Senator of the Guam Legislature
- In office January 6, 2003 – January 3, 2005

Personal details
- Born: Guam
- Political party: Democratic
- Spouse: Dave Sanford
- Children: 3
- Alma mater: University of Guam, American InterContinental University
- Occupation: Businesswoman, Politician
- Other names: Antoinette Sanford, Tony Sanford, Antoinette Untalan Pangelinan Sanford, Antoinette (Tony) Untalan Pangelinan Sanford, Toni Sanford

= Antoinette D. Sanford =

Guamanian businesswoman and politician

Antoinette D. Sanford is a Guamanian businesswoman and politician. Sanford is a former Democratic senator in the Guam Legislature.

== Early life ==
Sanford was born in Guam. Sanford's father was Juan Lujan Pangelinan (1922-2009).
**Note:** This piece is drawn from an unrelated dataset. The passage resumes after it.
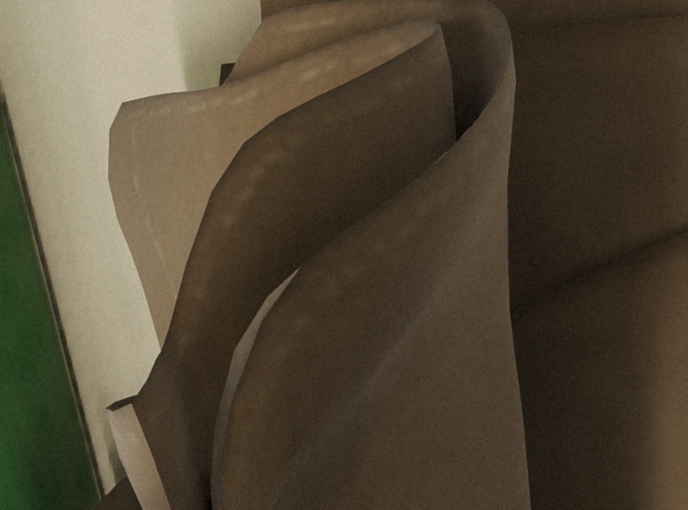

Sanford's mother is Dolores Haniu Untalan. Sanford has three brothers and three sisters. In 1968, Sanford graduated from Academy of Our Lady of Guam, an all-girls Catholic high school.

== Education ==
In 1972, Sanford earned a Bachelor of Arts degree in Business Management with minors in Accounting and Psychology from University of Guam. In 2008, Sanford earned an MBA degree in Accounting and Finance from American InterContinental University.

== Career ==
As a businesswoman, Sanford is the president and co-founder of Sanford Technology Group, LLC (STG) (formerly A-D Sandford & Co), a computer services business.

In September 2013, Sanford became a founding member of Guam Women's Chamber of Commerce.
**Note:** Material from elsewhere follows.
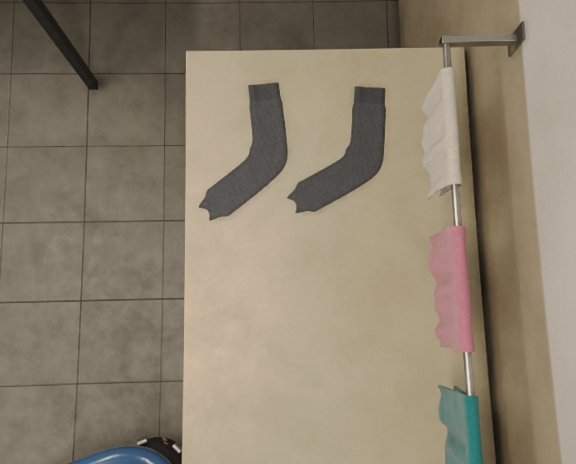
On November 5, 2002, Sanford won the election and became a Democratic senator in the Guam Legislature. Sanford began her term on January 6, 2003, in the 27th Guam Legislature.

In 2018, Sanford was elected as Chairperson of University of Guam Board of Regents.

== Awards ==
- 1993 Guam Business News Executive of the Year.
- 2014 Guam Business Magazine Businesswoman of the Year Lifetime Achievement Award. Presented at the ninth annual Businesswoman of the Year Maga’haga award program. Sponsored by First Hawaiian Bank and Guam Business Magazine. April 26, 2014.

== Personal life ==
Sanford's full name is Antoinette (Tony) Untalan Pangelinan Sanford. Sanford's husband is Dave Sanford. They have three sons.